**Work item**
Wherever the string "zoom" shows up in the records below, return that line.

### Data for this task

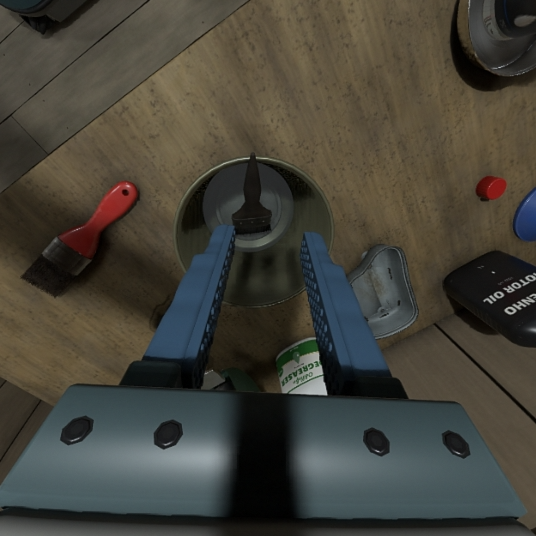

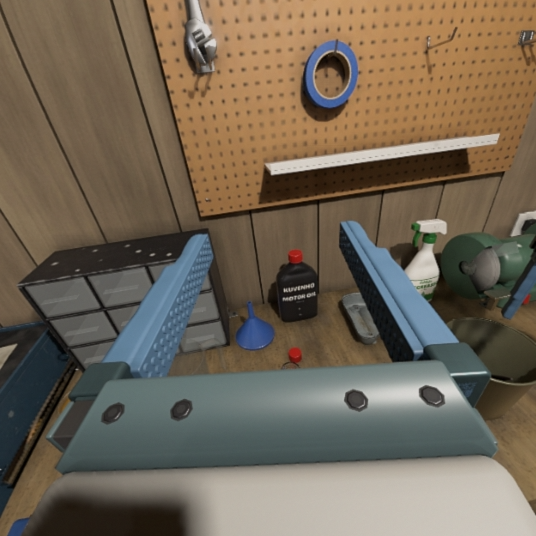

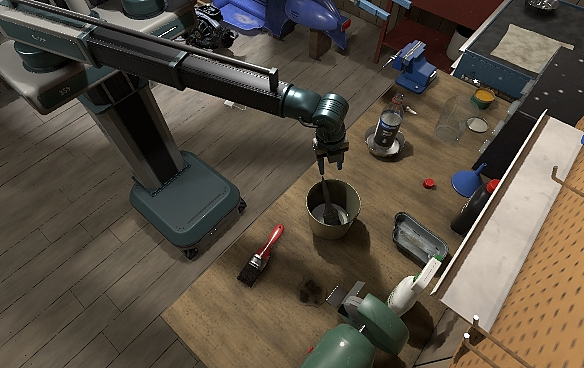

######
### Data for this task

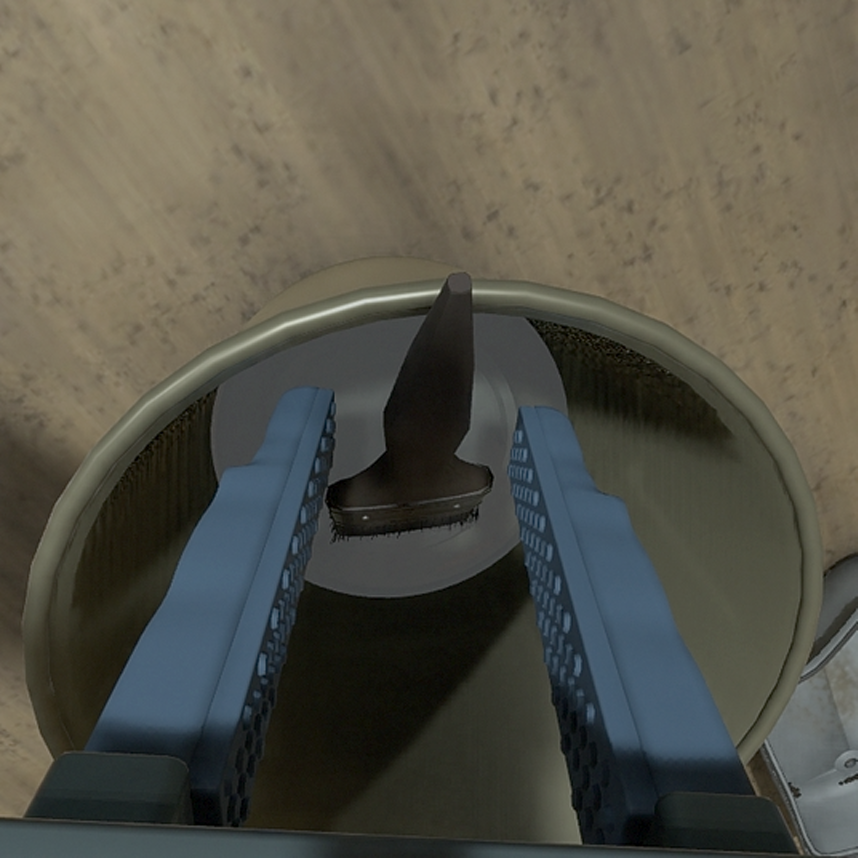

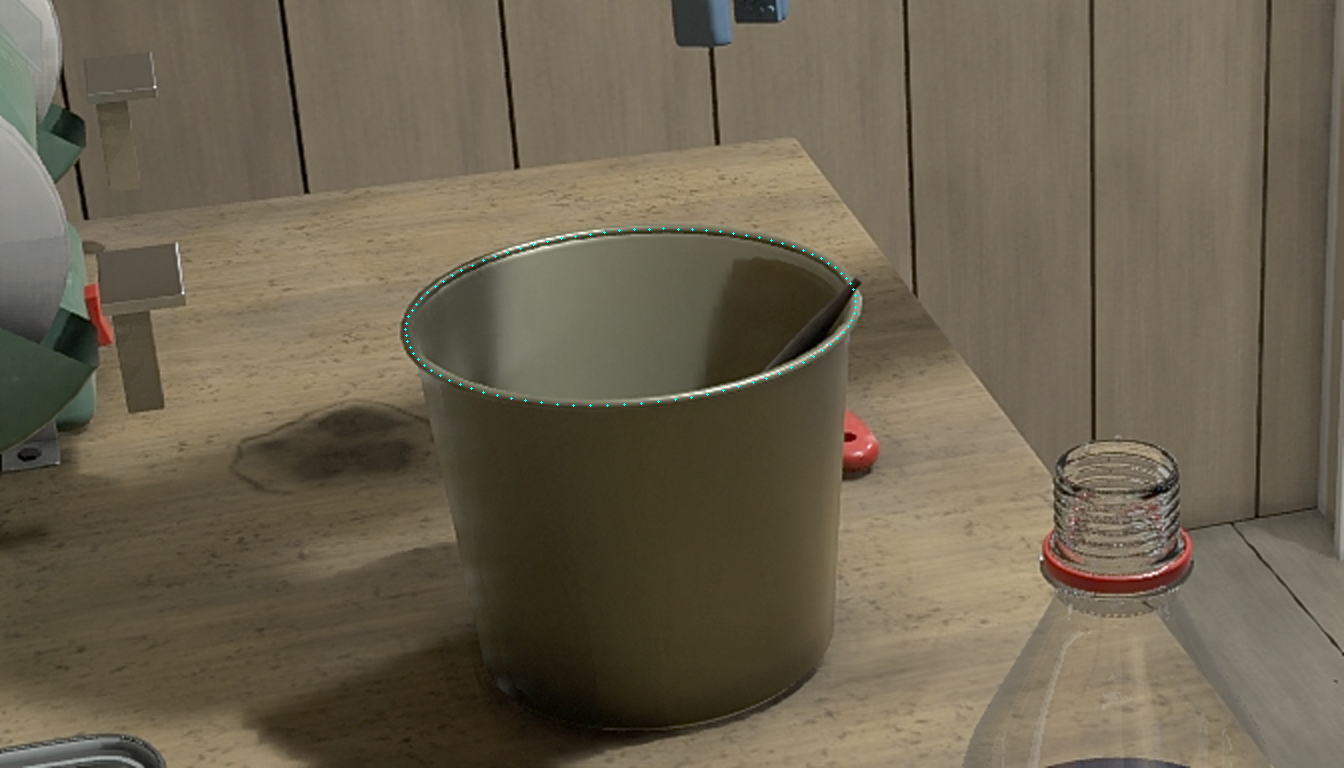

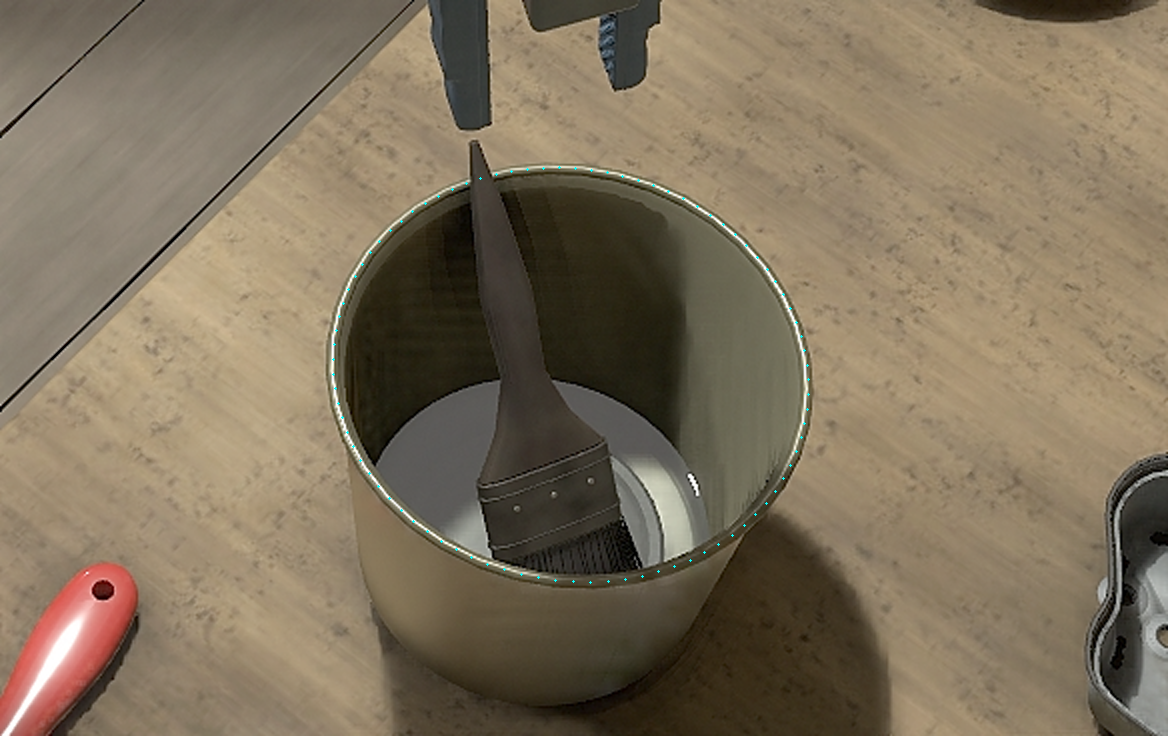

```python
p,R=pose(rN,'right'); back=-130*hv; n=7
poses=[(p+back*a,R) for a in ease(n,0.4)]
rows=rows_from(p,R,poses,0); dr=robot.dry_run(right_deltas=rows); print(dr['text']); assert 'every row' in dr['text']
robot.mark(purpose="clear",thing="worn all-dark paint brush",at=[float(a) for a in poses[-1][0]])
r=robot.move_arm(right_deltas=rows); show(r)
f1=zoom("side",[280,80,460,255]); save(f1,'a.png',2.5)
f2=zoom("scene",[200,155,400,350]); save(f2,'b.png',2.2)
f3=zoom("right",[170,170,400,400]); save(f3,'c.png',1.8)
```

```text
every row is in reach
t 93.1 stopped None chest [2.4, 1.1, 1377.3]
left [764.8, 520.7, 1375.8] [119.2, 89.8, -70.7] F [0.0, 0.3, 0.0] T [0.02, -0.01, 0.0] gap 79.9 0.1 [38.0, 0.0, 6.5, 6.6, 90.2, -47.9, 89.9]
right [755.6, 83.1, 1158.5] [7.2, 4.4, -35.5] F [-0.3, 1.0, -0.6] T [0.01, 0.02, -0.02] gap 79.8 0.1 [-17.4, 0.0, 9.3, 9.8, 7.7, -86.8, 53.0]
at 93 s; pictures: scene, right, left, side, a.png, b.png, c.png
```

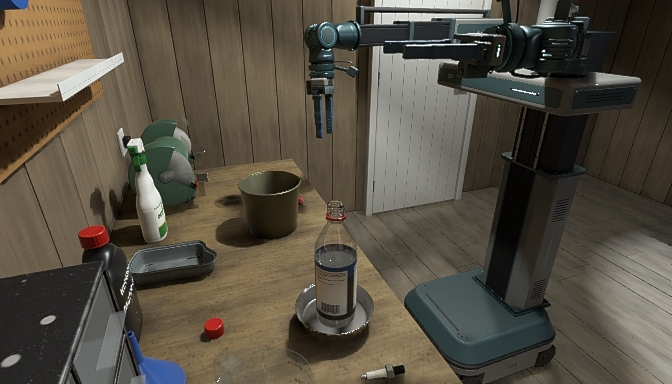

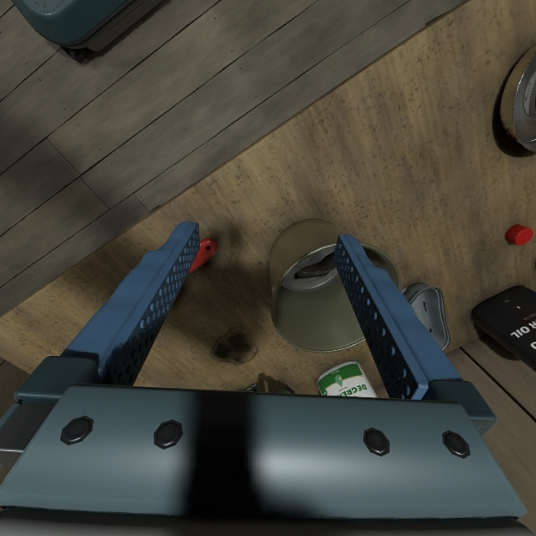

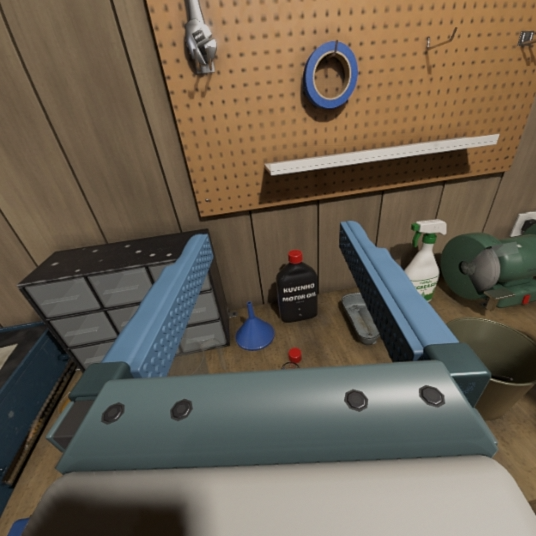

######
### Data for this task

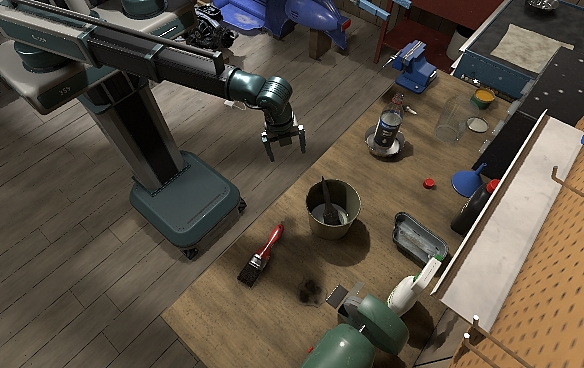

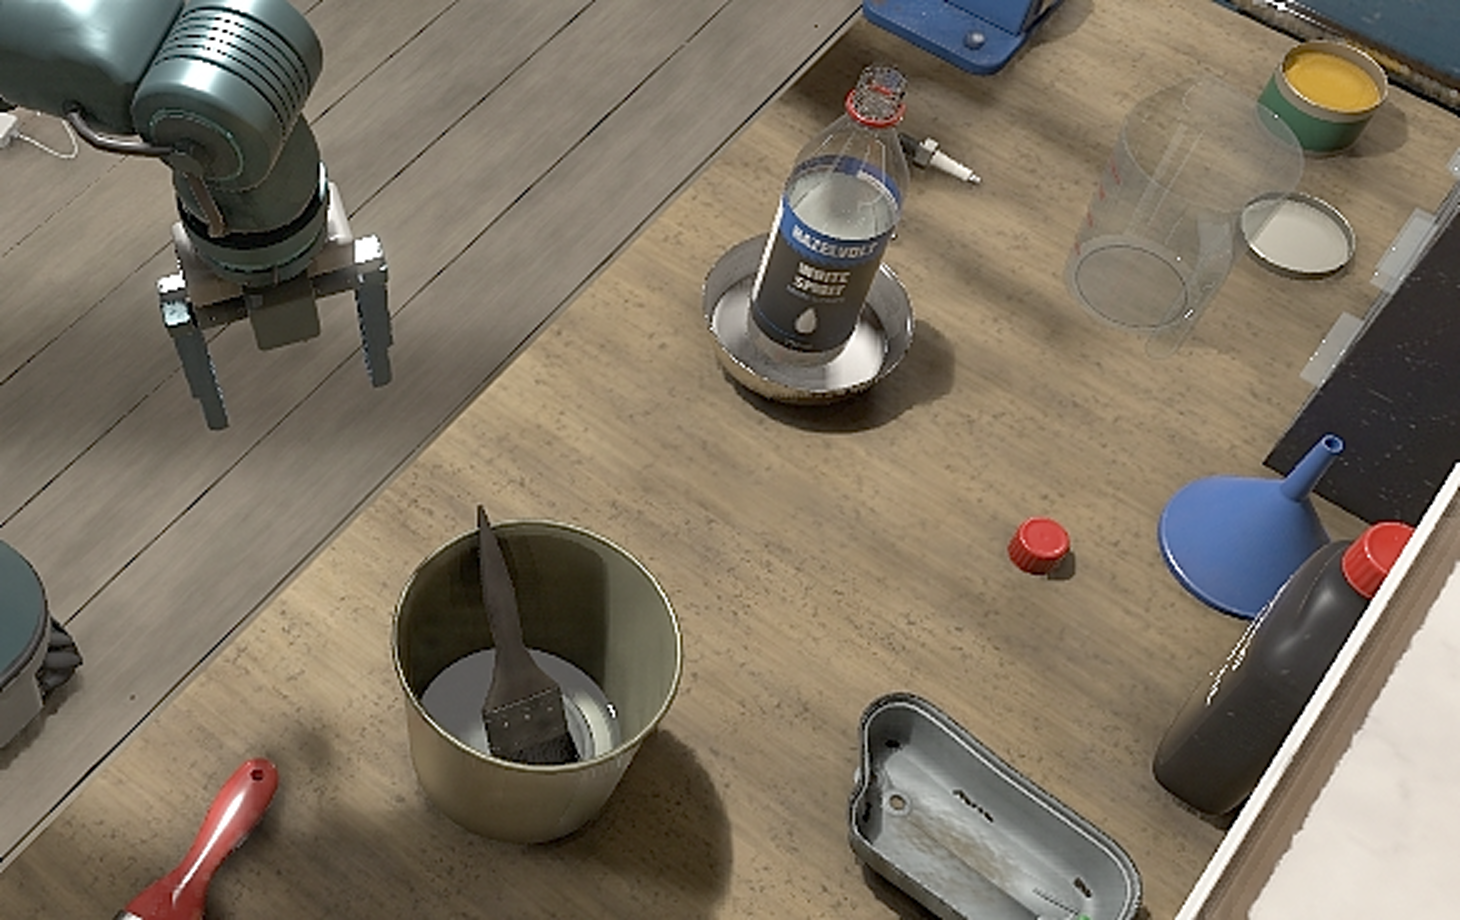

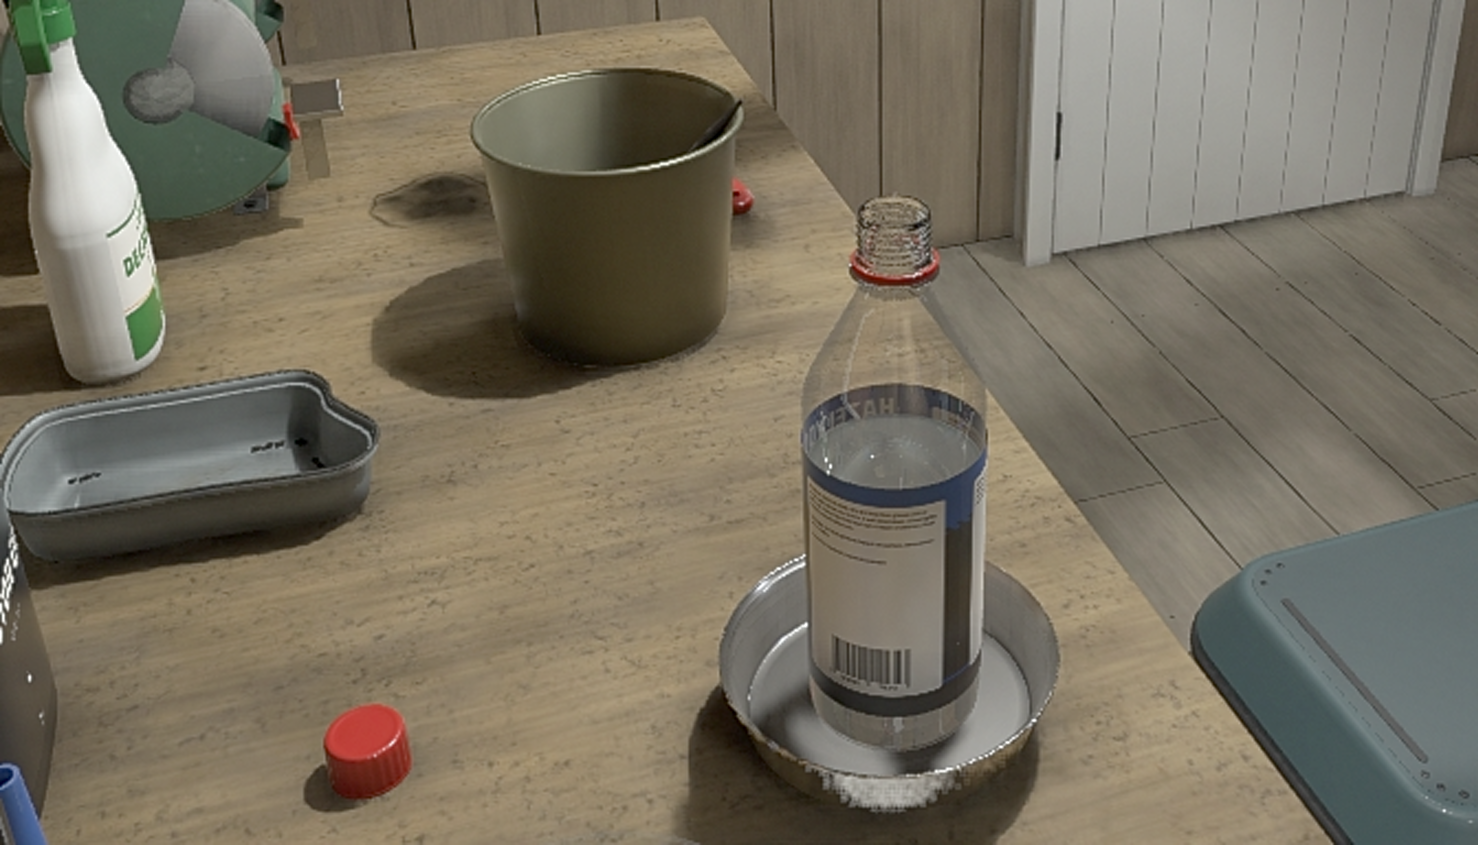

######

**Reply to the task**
f1=zoom("side",[280,80,460,255]); save(f1,'a.png',2.5)
f2=zoom("scene",[200,155,400,350]); save(f2,'b.png',2.2)
f3=zoom("right",[170,170,400,400]); save(f3,'c.png',1.8)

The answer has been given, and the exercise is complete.